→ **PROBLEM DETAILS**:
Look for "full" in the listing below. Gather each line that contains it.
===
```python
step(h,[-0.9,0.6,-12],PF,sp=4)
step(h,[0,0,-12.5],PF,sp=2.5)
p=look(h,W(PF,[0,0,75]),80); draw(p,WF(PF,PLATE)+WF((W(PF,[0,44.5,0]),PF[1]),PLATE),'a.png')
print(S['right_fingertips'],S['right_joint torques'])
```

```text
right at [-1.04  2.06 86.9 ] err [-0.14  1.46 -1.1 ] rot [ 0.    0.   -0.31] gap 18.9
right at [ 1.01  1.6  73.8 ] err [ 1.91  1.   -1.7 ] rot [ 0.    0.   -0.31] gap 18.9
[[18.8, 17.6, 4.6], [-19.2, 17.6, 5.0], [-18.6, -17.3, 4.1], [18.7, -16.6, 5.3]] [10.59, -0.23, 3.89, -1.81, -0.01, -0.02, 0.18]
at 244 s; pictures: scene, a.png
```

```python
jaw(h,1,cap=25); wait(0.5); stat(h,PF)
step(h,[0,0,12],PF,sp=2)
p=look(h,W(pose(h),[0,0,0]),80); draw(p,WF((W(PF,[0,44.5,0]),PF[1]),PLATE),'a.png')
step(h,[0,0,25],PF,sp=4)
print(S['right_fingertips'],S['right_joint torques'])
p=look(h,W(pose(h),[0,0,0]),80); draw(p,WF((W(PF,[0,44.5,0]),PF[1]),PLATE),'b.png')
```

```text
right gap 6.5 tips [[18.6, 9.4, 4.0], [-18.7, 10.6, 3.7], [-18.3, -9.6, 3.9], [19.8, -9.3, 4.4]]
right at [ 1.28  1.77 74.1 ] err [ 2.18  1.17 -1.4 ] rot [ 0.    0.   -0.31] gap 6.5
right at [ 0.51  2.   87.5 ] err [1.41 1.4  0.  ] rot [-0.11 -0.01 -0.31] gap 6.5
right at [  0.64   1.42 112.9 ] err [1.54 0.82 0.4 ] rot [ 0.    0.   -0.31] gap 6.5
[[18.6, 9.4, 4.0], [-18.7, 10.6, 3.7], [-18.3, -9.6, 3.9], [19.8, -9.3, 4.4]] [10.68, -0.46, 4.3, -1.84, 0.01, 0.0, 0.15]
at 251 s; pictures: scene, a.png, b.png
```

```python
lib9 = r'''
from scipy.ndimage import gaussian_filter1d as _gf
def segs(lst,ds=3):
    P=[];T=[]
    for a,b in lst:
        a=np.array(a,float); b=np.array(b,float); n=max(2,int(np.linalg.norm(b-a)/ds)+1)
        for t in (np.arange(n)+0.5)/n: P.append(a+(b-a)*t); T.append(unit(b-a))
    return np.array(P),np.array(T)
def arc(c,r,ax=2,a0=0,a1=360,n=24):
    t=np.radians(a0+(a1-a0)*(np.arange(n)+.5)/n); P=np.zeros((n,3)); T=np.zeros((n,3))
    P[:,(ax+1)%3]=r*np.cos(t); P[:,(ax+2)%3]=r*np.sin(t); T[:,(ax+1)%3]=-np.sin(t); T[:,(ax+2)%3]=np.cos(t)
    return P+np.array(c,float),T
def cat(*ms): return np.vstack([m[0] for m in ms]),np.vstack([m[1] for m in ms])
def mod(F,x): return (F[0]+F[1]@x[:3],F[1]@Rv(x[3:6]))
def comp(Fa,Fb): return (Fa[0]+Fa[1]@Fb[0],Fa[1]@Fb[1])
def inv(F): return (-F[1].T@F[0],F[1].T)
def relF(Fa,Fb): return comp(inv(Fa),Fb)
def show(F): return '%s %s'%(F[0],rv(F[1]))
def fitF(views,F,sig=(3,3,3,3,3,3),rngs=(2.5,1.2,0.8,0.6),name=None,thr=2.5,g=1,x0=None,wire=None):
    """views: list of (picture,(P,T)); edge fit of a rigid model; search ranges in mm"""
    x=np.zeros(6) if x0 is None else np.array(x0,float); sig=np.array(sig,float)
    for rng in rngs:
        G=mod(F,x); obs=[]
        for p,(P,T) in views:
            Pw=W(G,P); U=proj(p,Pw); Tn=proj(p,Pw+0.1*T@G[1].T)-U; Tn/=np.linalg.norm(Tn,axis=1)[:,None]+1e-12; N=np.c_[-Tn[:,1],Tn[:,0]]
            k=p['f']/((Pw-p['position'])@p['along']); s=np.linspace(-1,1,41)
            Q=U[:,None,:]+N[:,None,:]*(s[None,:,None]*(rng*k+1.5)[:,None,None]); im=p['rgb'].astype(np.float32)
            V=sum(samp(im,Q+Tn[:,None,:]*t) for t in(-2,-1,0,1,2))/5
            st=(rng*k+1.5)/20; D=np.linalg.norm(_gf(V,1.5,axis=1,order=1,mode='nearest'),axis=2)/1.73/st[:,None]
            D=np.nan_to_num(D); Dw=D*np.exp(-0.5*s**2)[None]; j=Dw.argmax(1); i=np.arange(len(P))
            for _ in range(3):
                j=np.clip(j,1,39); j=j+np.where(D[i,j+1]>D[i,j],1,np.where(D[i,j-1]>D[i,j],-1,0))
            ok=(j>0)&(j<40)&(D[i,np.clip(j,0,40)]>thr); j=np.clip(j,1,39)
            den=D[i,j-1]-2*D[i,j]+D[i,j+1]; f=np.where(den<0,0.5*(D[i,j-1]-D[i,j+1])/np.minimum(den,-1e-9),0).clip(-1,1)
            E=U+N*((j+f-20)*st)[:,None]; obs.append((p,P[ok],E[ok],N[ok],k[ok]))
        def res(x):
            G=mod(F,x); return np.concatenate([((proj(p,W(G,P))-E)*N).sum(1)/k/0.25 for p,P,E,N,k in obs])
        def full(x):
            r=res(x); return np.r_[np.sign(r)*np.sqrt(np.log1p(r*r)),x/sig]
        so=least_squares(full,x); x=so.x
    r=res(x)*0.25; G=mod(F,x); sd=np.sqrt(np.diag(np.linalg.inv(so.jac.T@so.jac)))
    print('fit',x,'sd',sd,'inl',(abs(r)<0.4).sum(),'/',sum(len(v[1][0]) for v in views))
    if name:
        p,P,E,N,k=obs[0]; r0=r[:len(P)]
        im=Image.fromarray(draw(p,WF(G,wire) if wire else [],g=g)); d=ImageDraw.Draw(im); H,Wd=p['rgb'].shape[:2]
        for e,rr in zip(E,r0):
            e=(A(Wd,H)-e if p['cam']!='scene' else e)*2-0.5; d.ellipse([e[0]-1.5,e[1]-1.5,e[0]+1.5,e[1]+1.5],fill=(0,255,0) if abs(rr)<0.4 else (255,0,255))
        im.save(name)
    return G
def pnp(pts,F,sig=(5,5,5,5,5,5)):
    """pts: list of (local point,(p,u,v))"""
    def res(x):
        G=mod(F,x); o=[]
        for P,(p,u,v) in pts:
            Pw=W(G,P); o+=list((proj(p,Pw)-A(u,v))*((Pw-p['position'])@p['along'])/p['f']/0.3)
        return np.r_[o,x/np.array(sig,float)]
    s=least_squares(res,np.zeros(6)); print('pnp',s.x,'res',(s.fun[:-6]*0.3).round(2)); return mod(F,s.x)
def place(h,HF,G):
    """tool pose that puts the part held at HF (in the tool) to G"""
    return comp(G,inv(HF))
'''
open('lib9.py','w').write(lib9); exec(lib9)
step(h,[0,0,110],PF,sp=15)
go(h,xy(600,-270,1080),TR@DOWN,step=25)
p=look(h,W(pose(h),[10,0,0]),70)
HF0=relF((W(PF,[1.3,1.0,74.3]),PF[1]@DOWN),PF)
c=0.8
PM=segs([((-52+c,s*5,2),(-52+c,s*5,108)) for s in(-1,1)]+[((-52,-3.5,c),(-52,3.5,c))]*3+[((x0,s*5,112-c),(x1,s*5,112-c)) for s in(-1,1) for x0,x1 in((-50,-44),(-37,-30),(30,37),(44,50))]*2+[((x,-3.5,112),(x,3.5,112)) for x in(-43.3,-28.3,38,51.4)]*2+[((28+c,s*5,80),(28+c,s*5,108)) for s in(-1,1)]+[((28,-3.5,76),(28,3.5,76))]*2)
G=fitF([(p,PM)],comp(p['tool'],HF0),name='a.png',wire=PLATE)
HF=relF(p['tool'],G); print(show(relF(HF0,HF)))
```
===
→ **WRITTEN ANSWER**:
        def full(x):
        so=least_squares(full,x); x=so.x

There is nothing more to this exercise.